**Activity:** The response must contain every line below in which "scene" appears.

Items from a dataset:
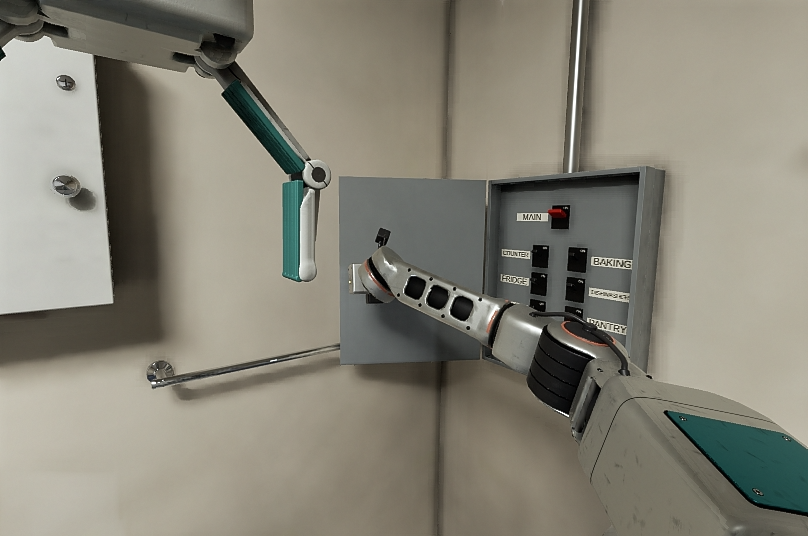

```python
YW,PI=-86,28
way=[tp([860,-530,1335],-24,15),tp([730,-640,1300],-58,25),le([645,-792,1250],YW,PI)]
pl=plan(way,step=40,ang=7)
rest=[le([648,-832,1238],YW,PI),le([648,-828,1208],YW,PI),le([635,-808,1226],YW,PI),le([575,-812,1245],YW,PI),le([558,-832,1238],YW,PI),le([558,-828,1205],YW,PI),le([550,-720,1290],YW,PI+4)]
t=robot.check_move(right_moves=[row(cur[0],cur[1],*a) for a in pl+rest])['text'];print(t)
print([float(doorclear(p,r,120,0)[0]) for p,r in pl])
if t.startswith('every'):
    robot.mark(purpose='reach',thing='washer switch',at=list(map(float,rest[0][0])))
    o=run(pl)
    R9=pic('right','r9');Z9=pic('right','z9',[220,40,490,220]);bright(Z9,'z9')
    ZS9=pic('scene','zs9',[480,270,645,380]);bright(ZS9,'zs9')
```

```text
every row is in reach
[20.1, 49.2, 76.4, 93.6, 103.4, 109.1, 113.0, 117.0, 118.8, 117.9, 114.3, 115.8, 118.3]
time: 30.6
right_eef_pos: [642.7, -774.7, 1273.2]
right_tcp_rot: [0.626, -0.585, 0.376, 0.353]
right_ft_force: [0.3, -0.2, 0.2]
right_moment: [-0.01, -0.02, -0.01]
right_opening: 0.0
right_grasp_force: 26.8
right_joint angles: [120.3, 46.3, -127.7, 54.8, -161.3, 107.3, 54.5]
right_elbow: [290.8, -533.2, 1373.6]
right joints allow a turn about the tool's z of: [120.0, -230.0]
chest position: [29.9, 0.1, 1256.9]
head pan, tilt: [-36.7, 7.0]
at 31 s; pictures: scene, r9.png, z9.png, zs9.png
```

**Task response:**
    ZS9=pic('scene','zs9',[480,270,645,380]);bright(ZS9,'zs9')
at 31 s; pictures: scene, r9.png, z9.png, zs9.png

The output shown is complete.